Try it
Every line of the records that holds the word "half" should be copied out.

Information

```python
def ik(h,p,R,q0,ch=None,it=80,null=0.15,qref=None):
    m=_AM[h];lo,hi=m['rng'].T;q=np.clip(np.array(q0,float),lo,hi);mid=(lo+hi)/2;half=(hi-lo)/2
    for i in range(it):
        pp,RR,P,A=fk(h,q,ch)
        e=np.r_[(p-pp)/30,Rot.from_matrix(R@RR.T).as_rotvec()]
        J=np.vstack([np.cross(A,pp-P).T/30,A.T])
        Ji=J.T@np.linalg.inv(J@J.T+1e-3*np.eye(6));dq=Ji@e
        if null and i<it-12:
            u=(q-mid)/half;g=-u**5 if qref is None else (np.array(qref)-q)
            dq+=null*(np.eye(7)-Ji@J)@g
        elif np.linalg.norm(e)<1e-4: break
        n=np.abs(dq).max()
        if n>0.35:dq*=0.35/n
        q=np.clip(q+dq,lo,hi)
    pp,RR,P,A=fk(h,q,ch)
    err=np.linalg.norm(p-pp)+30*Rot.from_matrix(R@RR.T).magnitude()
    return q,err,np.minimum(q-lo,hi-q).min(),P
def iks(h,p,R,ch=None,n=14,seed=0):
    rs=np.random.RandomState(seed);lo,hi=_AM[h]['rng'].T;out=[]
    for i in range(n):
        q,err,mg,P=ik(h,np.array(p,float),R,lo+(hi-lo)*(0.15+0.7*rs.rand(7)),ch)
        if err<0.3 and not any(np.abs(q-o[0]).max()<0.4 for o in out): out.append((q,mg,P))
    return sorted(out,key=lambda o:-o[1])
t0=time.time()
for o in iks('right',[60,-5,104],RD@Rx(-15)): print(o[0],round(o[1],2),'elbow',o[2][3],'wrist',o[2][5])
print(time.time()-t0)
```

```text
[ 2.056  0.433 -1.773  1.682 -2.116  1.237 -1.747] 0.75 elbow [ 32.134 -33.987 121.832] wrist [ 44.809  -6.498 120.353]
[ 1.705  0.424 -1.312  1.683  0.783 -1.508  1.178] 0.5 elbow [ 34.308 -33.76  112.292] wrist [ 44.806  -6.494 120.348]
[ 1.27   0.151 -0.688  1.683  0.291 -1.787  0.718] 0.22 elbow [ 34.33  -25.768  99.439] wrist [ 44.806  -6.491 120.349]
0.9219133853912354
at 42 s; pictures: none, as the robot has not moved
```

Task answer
    m=_AM[h];lo,hi=m['rng'].T;q=np.clip(np.array(q0,float),lo,hi);mid=(lo+hi)/2;half=(hi-lo)/2
            u=(q-mid)/half;g=-u**5 if qref is None else (np.array(qref)-q)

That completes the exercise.